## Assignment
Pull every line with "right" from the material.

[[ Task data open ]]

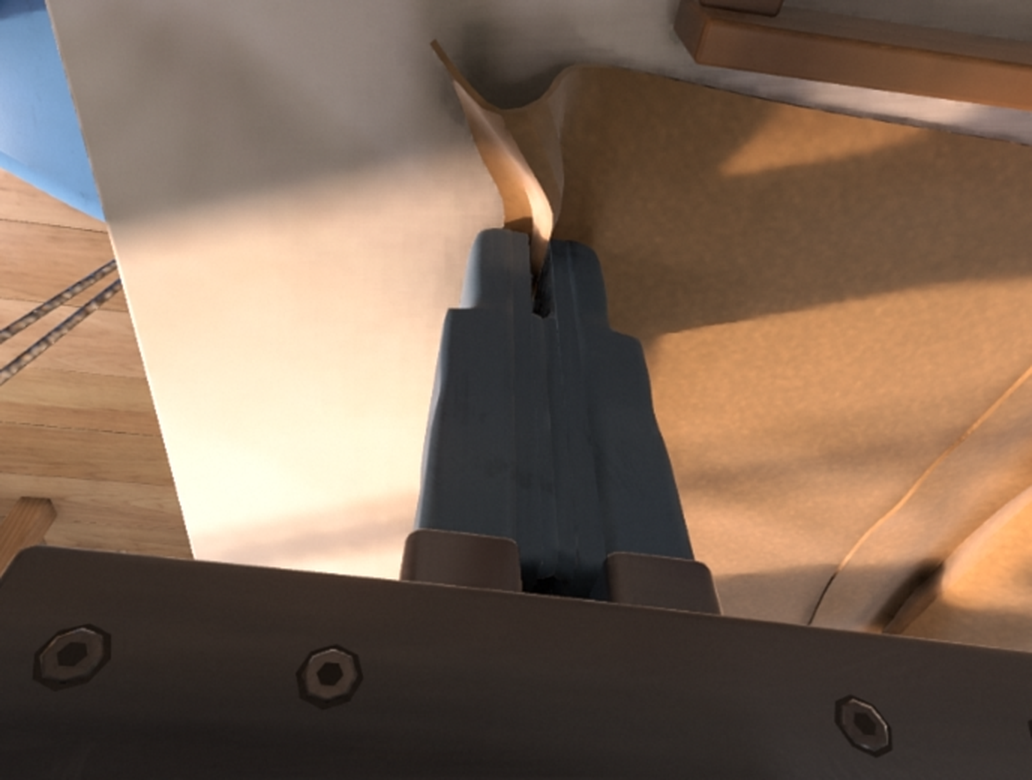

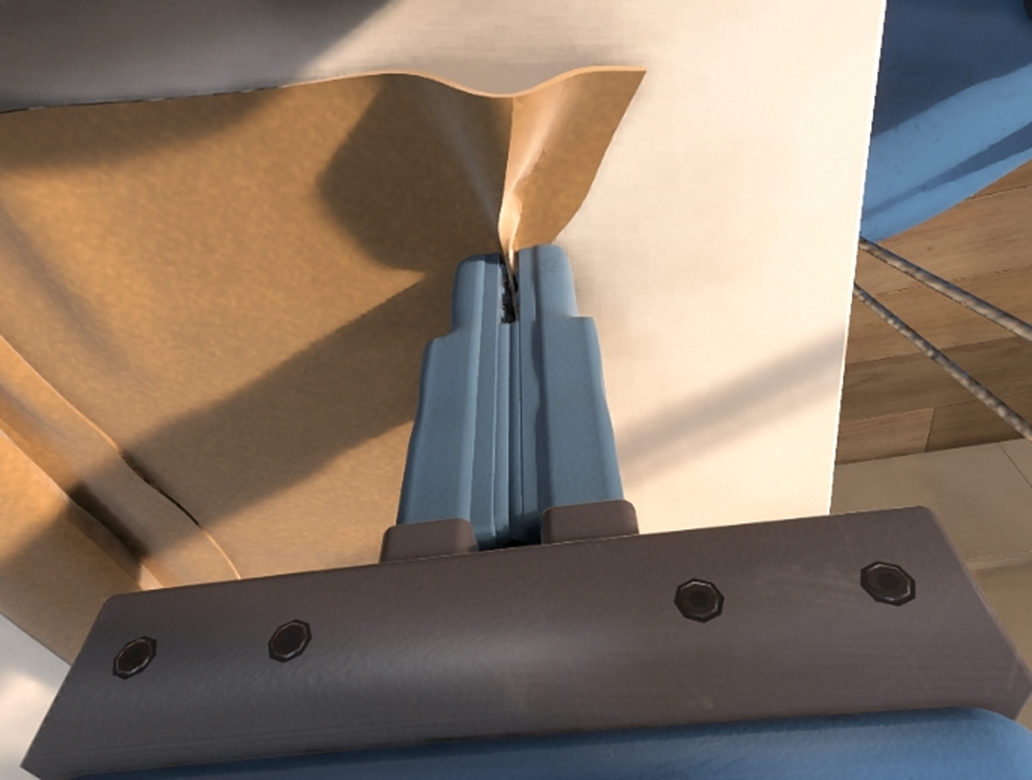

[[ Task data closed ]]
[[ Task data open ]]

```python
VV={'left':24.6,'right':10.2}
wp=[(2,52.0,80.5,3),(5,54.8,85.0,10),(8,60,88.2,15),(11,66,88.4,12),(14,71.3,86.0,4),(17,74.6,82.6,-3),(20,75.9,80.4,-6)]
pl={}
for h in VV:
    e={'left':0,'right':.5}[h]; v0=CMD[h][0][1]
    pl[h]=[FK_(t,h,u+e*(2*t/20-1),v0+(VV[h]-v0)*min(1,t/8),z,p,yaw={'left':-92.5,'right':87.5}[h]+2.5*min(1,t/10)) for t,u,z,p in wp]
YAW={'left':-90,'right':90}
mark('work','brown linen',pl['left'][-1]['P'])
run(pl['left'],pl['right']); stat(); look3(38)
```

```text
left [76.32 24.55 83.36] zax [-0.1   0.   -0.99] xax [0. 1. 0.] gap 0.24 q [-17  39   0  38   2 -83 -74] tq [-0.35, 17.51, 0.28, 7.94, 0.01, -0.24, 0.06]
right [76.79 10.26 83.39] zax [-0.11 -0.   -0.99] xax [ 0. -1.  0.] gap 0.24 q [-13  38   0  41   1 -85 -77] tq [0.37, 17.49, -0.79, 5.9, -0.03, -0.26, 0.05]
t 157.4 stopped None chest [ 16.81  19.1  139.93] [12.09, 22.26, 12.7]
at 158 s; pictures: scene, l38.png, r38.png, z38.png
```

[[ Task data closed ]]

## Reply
VV={'left':24.6,'right':10.2}
    e={'left':0,'right':.5}[h]; v0=CMD[h][0][1]
    pl[h]=[FK_(t,h,u+e*(2*t/20-1),v0+(VV[h]-v0)*min(1,t/8),z,p,yaw={'left':-92.5,'right':87.5}[h]+2.5*min(1,t/10)) for t,u,z,p in wp]
YAW={'left':-90,'right':90}
run(pl['left'],pl['right']); stat(); look3(38)
right [76.79 10.26 83.39] zax [-0.11 -0.   -0.99] xax [ 0. -1.  0.] gap 0.24 q [-13  38   0  41   1 -85 -77] tq [0.37, 17.49, -0.79, 5.9, -0.03, -0.26, 0.05]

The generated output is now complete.